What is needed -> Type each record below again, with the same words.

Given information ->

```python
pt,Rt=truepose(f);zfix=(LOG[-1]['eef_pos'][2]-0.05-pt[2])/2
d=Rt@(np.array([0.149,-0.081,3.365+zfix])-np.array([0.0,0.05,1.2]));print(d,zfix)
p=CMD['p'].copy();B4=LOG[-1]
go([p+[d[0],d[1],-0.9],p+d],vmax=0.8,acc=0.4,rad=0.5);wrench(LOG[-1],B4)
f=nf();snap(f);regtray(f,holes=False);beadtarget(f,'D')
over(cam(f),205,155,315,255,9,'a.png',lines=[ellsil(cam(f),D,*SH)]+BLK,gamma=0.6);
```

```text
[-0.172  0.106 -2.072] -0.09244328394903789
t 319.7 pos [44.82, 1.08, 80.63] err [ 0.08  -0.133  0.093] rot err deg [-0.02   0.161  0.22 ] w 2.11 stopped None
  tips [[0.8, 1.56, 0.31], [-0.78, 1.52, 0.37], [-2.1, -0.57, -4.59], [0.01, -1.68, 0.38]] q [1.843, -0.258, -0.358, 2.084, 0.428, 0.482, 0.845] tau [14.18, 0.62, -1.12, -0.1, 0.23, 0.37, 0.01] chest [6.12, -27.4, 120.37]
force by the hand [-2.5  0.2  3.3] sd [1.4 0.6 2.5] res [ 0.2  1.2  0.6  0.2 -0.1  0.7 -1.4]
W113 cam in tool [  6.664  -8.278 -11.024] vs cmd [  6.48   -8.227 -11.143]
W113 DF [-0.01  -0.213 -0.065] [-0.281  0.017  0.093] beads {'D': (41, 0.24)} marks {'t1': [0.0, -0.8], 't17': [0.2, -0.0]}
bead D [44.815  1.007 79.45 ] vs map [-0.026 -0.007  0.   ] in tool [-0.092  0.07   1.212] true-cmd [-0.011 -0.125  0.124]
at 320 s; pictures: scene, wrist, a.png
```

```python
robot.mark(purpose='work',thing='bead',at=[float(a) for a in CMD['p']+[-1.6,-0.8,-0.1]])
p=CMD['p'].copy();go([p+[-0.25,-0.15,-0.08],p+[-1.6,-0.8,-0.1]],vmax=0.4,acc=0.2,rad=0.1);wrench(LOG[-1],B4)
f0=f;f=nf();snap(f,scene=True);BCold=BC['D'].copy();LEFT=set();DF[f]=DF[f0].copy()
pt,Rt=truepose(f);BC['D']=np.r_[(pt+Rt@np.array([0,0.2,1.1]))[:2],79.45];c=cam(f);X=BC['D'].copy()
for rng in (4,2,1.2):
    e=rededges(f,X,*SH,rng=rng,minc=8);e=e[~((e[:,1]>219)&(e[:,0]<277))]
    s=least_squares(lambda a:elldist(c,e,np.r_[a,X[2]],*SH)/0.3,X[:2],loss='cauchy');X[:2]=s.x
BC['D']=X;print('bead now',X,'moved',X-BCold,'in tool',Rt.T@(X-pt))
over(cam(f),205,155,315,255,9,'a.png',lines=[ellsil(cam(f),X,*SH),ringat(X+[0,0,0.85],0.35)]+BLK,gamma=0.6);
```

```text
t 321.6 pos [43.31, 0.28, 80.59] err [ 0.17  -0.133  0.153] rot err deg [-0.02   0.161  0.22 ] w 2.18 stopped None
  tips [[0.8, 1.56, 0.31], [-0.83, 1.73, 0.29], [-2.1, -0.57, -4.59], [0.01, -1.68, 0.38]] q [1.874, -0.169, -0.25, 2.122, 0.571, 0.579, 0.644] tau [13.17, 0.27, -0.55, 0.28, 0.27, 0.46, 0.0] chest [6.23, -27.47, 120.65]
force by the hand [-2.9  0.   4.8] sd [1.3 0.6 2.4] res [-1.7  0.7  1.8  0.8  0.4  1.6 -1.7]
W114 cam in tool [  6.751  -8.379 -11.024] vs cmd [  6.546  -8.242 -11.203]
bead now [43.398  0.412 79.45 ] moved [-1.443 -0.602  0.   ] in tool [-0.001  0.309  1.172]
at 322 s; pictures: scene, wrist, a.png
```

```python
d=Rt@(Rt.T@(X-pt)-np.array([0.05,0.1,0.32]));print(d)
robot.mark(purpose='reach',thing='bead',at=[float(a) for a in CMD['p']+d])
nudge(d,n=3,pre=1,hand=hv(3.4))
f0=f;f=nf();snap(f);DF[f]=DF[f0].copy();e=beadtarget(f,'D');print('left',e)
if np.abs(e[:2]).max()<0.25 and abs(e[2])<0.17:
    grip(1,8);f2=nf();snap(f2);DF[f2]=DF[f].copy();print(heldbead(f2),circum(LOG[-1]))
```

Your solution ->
```python
pt,Rt=truepose(f);zfix=(LOG[-1]['eef_pos'][2]-0.05-pt[2])/2
d=Rt@(np.array([0.149,-0.081,3.365+zfix])-np.array([0.0,0.05,1.2]));print(d,zfix)
p=CMD['p'].copy();B4=LOG[-1]
go([p+[d[0],d[1],-0.9],p+d],vmax=0.8,acc=0.4,rad=0.5);wrench(LOG[-1],B4)
f=nf();snap(f);regtray(f,holes=False);beadtarget(f,'D')
over(cam(f),205,155,315,255,9,'a.png',lines=[ellsil(cam(f),D,*SH)]+BLK,gamma=0.6);
```

```text
[-0.172  0.106 -2.072] -0.09244328394903789
t 319.7 pos [44.82, 1.08, 80.63] err [ 0.08  -0.133  0.093] rot err deg [-0.02   0.161  0.22 ] w 2.11 stopped None
  tips [[0.8, 1.56, 0.31], [-0.78, 1.52, 0.37], [-2.1, -0.57, -4.59], [0.01, -1.68, 0.38]] q [1.843, -0.258, -0.358, 2.084, 0.428, 0.482, 0.845] tau [14.18, 0.62, -1.12, -0.1, 0.23, 0.37, 0.01] chest [6.12, -27.4, 120.37]
force by the hand [-2.5  0.2  3.3] sd [1.4 0.6 2.5] res [ 0.2  1.2  0.6  0.2 -0.1  0.7 -1.4]
W113 cam in tool [  6.664  -8.278 -11.024] vs cmd [  6.48   -8.227 -11.143]
W113 DF [-0.01  -0.213 -0.065] [-0.281  0.017  0.093] beads {'D': (41, 0.24)} marks {'t1': [0.0, -0.8], 't17': [0.2, -0.0]}
bead D [44.815  1.007 79.45 ] vs map [-0.026 -0.007  0.   ] in tool [-0.092  0.07   1.212] true-cmd [-0.011 -0.125  0.124]
at 320 s; pictures: scene, wrist, a.png
```

```python
robot.mark(purpose='work',thing='bead',at=[float(a) for a in CMD['p']+[-1.6,-0.8,-0.1]])
p=CMD['p'].copy();go([p+[-0.25,-0.15,-0.08],p+[-1.6,-0.8,-0.1]],vmax=0.4,acc=0.2,rad=0.1);wrench(LOG[-1],B4)
f0=f;f=nf();snap(f,scene=True);BCold=BC['D'].copy();LEFT=set();DF[f]=DF[f0].copy()
pt,Rt=truepose(f);BC['D']=np.r_[(pt+Rt@np.array([0,0.2,1.1]))[:2],79.45];c=cam(f);X=BC['D'].copy()
for rng in (4,2,1.2):
    e=rededges(f,X,*SH,rng=rng,minc=8);e=e[~((e[:,1]>219)&(e[:,0]<277))]
    s=least_squares(lambda a:elldist(c,e,np.r_[a,X[2]],*SH)/0.3,X[:2],loss='cauchy');X[:2]=s.x
BC['D']=X;print('bead now',X,'moved',X-BCold,'in tool',Rt.T@(X-pt))
over(cam(f),205,155,315,255,9,'a.png',lines=[ellsil(cam(f),X,*SH),ringat(X+[0,0,0.85],0.35)]+BLK,gamma=0.6);
```

```text
t 321.6 pos [43.31, 0.28, 80.59] err [ 0.17  -0.133  0.153] rot err deg [-0.02   0.161  0.22 ] w 2.18 stopped None
  tips [[0.8, 1.56, 0.31], [-0.83, 1.73, 0.29], [-2.1, -0.57, -4.59], [0.01, -1.68, 0.38]] q [1.874, -0.169, -0.25, 2.122, 0.571, 0.579, 0.644] tau [13.17, 0.27, -0.55, 0.28, 0.27, 0.46, 0.0] chest [6.23, -27.47, 120.65]
force by the hand [-2.9  0.   4.8] sd [1.3 0.6 2.4] res [-1.7  0.7  1.8  0.8  0.4  1.6 -1.7]
W114 cam in tool [  6.751  -8.379 -11.024] vs cmd [  6.546  -8.242 -11.203]
bead now [43.398  0.412 79.45 ] moved [-1.443 -0.602  0.   ] in tool [-0.001  0.309  1.172]
at 322 s; pictures: scene, wrist, a.png
```

```python
d=Rt@(Rt.T@(X-pt)-np.array([0.05,0.1,0.32]));print(d)
robot.mark(purpose='reach',thing='bead',at=[float(a) for a in CMD['p']+d])
nudge(d,n=3,pre=1,hand=hv(3.4))
f0=f;f=nf();snap(f);DF[f]=DF[f0].copy();e=beadtarget(f,'D');print('left',e)
if np.abs(e[:2]).max()<0.25 and abs(e[2])<0.17:
    grip(1,8);f2=nf();snap(f2);DF[f2]=DF[f].copy();print(heldbead(f2),circum(LOG[-1]))
```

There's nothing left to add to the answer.